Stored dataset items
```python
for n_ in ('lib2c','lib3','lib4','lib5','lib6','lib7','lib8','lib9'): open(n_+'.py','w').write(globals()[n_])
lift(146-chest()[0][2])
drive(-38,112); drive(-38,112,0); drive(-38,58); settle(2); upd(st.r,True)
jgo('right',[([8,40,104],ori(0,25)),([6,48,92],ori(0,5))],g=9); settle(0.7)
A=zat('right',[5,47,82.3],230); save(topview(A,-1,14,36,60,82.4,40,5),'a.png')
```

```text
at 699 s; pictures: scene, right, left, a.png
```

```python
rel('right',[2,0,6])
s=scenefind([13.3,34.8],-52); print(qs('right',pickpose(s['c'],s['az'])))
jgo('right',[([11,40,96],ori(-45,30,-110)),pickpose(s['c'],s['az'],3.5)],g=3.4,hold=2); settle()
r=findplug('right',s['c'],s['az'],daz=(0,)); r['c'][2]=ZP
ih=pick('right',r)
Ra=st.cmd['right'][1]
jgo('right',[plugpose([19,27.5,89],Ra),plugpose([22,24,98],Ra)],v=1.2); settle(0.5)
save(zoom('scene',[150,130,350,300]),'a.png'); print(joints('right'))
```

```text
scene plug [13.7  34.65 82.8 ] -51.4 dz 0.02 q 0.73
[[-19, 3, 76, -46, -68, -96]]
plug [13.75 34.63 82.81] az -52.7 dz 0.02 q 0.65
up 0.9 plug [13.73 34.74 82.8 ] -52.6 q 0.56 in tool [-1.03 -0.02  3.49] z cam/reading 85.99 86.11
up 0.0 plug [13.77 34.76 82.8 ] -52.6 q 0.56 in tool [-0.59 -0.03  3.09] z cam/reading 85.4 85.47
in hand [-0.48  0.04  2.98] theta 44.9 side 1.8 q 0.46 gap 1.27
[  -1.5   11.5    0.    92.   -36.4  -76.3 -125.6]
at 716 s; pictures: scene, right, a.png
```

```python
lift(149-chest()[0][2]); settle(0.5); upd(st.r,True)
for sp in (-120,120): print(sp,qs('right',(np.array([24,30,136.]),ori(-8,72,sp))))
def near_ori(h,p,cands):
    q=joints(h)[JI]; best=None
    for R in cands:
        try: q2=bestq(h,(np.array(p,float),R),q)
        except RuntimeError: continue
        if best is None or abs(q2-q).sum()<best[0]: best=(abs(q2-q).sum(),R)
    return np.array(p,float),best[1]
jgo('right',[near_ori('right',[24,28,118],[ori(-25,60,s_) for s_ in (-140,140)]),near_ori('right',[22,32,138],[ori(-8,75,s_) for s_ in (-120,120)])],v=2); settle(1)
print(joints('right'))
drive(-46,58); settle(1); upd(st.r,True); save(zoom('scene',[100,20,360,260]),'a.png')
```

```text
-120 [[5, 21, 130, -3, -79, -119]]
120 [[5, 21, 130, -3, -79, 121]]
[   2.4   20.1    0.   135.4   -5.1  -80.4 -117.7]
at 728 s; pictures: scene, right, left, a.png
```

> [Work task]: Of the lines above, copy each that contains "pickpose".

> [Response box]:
s=scenefind([13.3,34.8],-52); print(qs('right',pickpose(s['c'],s['az'])))
jgo('right',[([11,40,96],ori(-45,30,-110)),pickpose(s['c'],s['az'],3.5)],g=3.4,hold=2); settle()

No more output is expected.